Practically all solar panels, in addition to the usual warranty against manufacturing defects, also have a power guarantee which usually promises at least 80% production after 25 years, which would probably be quite unique for an electrical product. When we do a profitability calculation, we usually assume 30 years of life on the solar panels. The inverters can be assumed to have a similar service life, although the warranty is usually much shorter.

What is an Inverter?

The inverter performs the task of hacking up and converting the relatively high DC voltage from the solar panels to the same voltage and frequency as the mains. Before the current is fed to the mains, it is filtered to minimize harmonics and thus produce as pure a sine wave as possible. Transformer-free inverters that are most common today and which we mainly supply have very high efficiency. Efficiency is important as a few percent reduction in efficiency can become thousandths after a few years.

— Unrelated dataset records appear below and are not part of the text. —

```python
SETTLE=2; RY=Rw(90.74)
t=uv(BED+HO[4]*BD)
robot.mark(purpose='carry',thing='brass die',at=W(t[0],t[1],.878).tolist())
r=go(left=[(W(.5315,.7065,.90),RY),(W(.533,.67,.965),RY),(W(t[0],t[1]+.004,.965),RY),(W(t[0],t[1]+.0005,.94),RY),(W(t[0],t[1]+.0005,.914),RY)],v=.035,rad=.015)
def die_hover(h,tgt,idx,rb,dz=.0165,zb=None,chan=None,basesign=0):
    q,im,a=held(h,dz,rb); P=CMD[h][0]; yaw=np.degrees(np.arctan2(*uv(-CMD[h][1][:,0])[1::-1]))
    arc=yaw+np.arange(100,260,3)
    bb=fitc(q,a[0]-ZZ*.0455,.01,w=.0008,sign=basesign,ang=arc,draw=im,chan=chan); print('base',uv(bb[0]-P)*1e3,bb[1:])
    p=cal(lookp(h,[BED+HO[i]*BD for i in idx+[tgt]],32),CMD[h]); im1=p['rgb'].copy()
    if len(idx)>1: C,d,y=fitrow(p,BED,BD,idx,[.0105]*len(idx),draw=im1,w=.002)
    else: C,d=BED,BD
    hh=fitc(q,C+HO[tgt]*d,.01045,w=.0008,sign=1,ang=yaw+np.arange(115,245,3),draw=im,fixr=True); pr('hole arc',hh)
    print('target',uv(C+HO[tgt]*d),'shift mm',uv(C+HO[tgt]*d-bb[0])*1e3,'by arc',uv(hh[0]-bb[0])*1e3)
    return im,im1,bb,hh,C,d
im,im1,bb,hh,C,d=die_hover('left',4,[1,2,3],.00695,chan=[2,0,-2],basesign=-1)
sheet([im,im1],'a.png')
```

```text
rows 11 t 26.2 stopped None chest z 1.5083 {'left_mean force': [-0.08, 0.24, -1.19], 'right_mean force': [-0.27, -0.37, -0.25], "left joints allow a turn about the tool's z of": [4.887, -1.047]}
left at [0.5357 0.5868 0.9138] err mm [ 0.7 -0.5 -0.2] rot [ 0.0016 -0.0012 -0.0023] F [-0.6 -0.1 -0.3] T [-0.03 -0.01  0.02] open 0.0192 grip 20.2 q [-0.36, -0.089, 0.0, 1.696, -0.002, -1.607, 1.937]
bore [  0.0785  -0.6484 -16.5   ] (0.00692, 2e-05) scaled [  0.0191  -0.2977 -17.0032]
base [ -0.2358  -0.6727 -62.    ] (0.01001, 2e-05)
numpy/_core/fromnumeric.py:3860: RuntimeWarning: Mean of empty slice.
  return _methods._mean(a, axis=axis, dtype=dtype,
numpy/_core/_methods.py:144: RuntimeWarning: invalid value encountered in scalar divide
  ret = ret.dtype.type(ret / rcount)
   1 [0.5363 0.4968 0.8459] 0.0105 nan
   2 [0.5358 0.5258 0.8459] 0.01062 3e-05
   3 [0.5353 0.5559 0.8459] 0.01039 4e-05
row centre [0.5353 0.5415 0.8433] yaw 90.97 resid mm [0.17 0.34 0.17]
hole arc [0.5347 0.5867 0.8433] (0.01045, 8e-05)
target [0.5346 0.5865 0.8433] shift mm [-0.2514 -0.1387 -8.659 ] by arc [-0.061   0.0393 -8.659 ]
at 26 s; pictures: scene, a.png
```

The choice of inverters is also important from the aspect that all makes have different ways of presenting the information on the internet and in apps. The connection is done using Wi-Fi or wired internet (RJ45).

Shading and selection of inverters

In general, the choice of inverters is very important and we, therefore, supply CE marked and well-known makes.

Shade can affect annual production to a large extent. There is no way to completely counter this phenomenon, however, with the help of so-called optimizers, you can reduce the negative effect. The optimizer works so that it adjusts the voltage and current individually for each panel that has the optimizer and thus gives higher energy yield, especially at so-called partial shading. Optimizers can be used for both so-called inverters (most common type) and inverters that require optimizers on all panels (Solaredge).

If you use a Solaredge inverter that becomes slightly more expensive, you also get some other benefits such as panel-level monitoring, longer warranty time and the opportunity to completely break the voltage on the roof.